Currently only 28% of equity release products taken out are ‘enhanced’, where lending criteria is based on personal health records. If everyone that qualified took out an enhanced deal that would make up around half of new plans. However based on the current crop of products available it’s only predominantly useful for those looking to withdraw as much equity as possible from their property.
More than a quarter (27%) of equity release customers gifted money in 2018. The cash was typically used to clear debts, for life events like weddings, for a house deposit, for university or school fees, or simply for day-to-day living.
Key expects the use of equity release for these purposes to become more common in future.
The broker said the growth of the ‘3 year rule’ policy for care or death from providers has been a significant innovation. This means that for couples sharing a property if one of them dies the other can repay the loan penalty free – if they wanted to downsize or simply move somewhere else.
Dave Harris, chief executive at more 2 life, said: “Today’s record-breaking figures from Key once again demonstrate the consumer appetite for equity release.
“Almost hitting the £4bn mark is a huge achievement for the market and one that was inconceivable just a few years ago.

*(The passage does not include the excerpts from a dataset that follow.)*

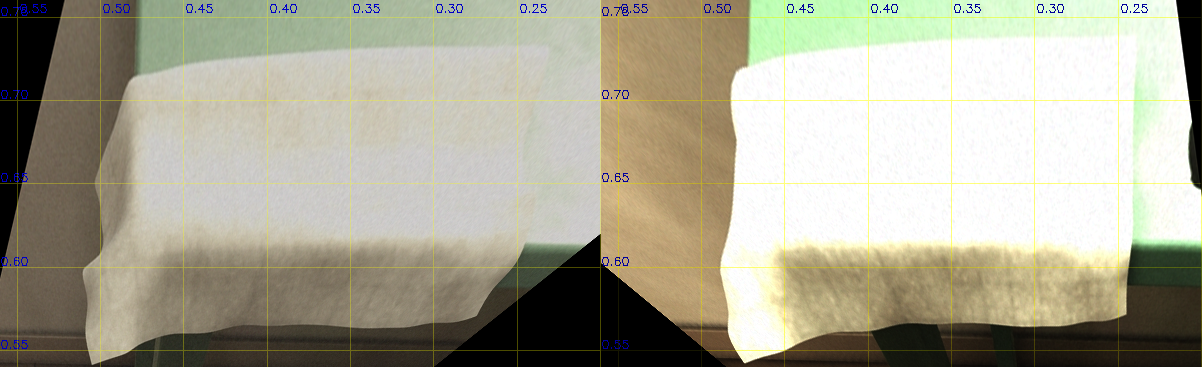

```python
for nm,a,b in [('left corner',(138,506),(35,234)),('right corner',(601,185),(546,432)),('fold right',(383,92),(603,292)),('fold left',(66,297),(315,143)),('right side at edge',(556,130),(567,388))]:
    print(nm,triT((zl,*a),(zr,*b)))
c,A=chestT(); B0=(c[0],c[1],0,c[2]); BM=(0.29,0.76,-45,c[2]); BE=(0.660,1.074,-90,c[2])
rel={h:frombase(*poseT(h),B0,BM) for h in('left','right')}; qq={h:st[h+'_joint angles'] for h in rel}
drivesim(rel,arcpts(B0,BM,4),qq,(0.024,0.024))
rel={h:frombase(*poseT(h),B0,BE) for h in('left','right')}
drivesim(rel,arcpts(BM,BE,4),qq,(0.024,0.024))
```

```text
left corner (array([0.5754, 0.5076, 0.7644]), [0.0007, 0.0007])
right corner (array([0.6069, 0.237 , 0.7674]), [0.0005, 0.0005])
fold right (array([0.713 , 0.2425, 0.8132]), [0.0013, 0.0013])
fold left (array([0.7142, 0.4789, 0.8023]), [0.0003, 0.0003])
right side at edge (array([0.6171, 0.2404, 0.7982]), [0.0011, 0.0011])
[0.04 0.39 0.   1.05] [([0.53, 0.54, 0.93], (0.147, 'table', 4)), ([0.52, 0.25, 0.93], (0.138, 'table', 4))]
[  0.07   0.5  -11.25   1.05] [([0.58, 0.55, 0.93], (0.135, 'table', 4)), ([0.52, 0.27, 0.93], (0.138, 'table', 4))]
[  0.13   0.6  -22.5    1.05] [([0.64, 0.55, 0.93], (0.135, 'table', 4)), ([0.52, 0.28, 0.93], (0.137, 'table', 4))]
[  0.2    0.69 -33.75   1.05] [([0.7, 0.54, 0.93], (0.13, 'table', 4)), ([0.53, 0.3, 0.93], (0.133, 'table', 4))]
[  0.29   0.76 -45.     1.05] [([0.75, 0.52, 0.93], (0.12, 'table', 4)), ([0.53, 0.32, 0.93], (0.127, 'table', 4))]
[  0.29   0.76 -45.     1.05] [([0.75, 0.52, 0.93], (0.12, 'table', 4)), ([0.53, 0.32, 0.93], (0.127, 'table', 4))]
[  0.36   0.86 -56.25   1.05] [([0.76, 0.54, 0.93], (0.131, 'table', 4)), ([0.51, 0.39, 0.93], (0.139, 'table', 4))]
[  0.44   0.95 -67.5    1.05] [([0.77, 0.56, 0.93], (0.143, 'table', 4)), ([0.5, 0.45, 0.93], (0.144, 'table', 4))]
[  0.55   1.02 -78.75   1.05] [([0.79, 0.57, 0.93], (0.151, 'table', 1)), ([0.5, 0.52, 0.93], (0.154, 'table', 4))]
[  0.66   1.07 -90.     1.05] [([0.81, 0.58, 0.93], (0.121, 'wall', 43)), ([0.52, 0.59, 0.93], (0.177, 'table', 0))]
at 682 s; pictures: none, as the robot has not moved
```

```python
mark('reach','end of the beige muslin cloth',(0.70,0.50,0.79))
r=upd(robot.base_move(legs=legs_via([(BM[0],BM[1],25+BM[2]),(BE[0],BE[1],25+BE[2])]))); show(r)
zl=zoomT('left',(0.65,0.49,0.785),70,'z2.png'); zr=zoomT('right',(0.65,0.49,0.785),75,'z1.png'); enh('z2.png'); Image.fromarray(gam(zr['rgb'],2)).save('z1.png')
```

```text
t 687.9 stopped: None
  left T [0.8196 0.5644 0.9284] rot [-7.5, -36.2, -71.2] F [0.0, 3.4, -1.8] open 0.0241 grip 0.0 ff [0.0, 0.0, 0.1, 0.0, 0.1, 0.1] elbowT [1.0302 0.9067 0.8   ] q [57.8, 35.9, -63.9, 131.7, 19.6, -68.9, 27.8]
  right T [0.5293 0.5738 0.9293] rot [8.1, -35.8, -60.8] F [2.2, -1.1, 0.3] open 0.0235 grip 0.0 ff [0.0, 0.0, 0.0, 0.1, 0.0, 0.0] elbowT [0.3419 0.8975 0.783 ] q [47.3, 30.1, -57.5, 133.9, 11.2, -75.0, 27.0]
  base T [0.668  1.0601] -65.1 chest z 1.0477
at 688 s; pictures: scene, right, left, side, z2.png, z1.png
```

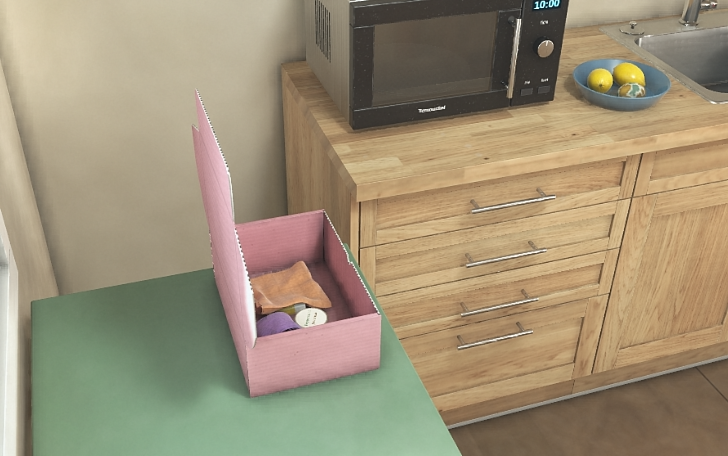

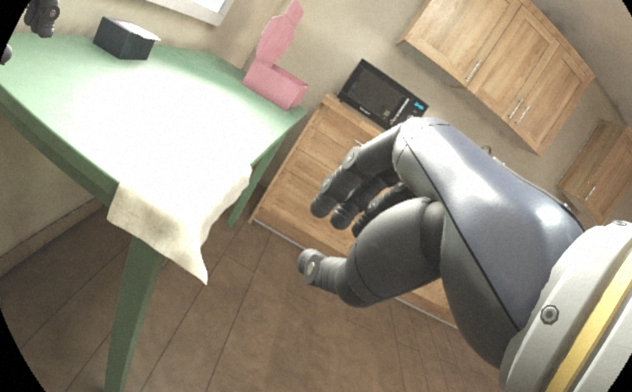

“Equity release is a highly flexible and versatile retirement planning tool being used by an increasing number of specialist advisers. We see people not only helping their families but also making their retirement finances more secure, and while the repayment of debt (31%) remains a priority, increasingly customers are passing their wealth onto their relatives (27%).
“This intergenerational wealth transfer is becoming an important underlying factor driving growth in the later life market – and a vital helping hand for the younger generation.
“As the equity release market looks to build upon last year’s fantastic results, innovation and funding will be key in ensuring we are able to sustain this type and rate of growth.”
And David Burrowes, chairman of the Equity Release Council, added: “The modern-day equity release market is serving a vital social purpose, by helping thousands of older homeowners and their families to use property wealth to support their financial goals.
“Consistent growth in recent years has been driven by increased product flexibilities and innovation to meet a variety of consumer needs. Intergenerational support remains a key usage, which highlights the important role that equity release now plays in the later life landscape on both an individual, family and societal level.
“Today’s market is built on a combination of increasing choice and robust consumer safeguards.
“Looking ahead, it is important that this is maintained as the range of later life products continues to grow. It is vital we encourage customers to consider all available options in terms of their wealth and assets to get the best outcomes from a rounded approach to retirement planning.”